Никаких бумаг Славка не нашел, только вытащил из-под журналов кожаные корки тетради. По формату переплет подходил к листам, которыми была оклеена стена. Но он был пуст, и Славка хотел уже бросить его обратно, как заметил вдруг на внутренней стороне подпись, сделанную знакомым почерком: «А. Смоленский».
«Смоленский… Смолин… И почерк тот же, и фамилия похожа, думал Славка. — Но почему она так знакома?»
И вдруг он вспомнил. Вспомнил, что есть в городе небольшая зеленая улица. Улица Смоленского. И еще вспомнились светлые прищуренные глаза под козырьком морской фуражки и скупые слова под большой фотографией в одном из залов городского музея:
«Александр Николаевич Смоленский. Выслан в наш город из Одессы за революционную пропаганду среди моряков торгового флота в 1907 г… Активный деятель подпольной большевистской печати. Погиб во время боев с колчаковскими бандами».
Славка закрыл сундук и выпрямился. Теперь он знал, чьей рукой написаны загадочные страницы.
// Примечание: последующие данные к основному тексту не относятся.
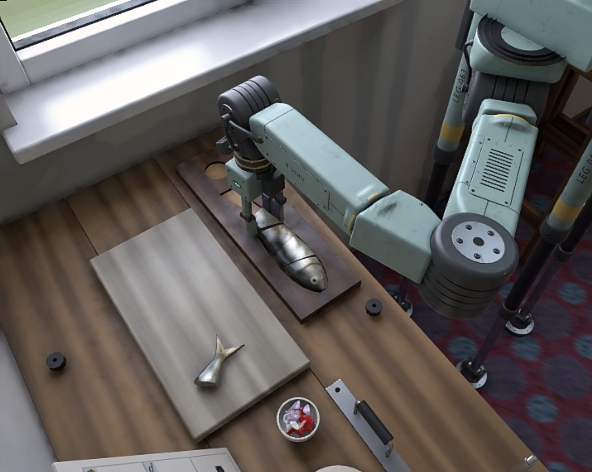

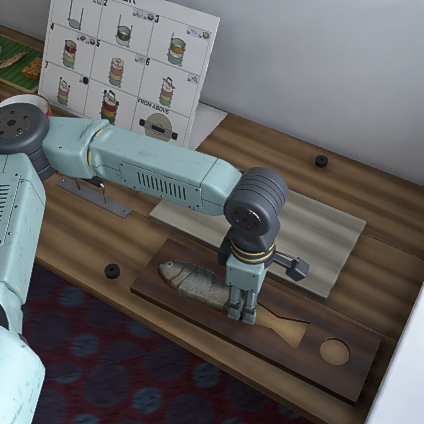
Сунув тетрадный переплет за ремень, а табакерку в карман, он вскарабкался по ящикам под самый потолок, где в маленьком оконце слабо светилось ночное небо.
— Тоник, давай, — негромко крикнул Славка, высунувшись в окошко. Сверху, с крыши, спустился толстый электропровод, который Тоник на время позаимствовал у брата. Обвязав кабель вокруг пояса, Славка выбрался наружу.
Встав на нижний карниз окна, он закинул руку на выгнутый край железного кровельного листа и стал подтягиваться.
Проржавевшее железо разогнулось совершенно неожиданно. Локоть соскользнул, Славка откинулся назад, и ноги сорвались с карниза. Теперь он висел лишь на проводе, который нестерпимо резал грудь и спину.
— Славка! — окликнул его с крыши Тоник. — Ты что, сорвался? Меня так дернуло, что чуть пополам не перерезало.
— Я сейчас, — выдохнул Славка, пытаясь ухватиться за край окна. Но не мог. Теперь окно было выше головы.
— Слушай, кажется, мы сейчас полетим, — довольно хладнокровно сказал Тоник. — Я не удержусь.
Славка представил, как Тоник лежит на крутом скате, обвязавшись кабелем, и судорожно цепляется за гребень крыши. Падать ему пришлось бы не на ноги, а вниз головой, и с большей высоты, чем Славке.
— Ты скорей, у меня железо гнется, — снова заговорил Тоник.
— Я сейчас! — крикнул Славка и оставил бесполезные попытки дотянуться до окна. — Сейчас! Еще секунду продержись.
Он вынул из кармана перочинный нож, открыл его зубами и принялся пилить тупым лезвием кабель, стараясь не думать о том, что висит в пяти метрах от земли. Славка всегда боялся высоты.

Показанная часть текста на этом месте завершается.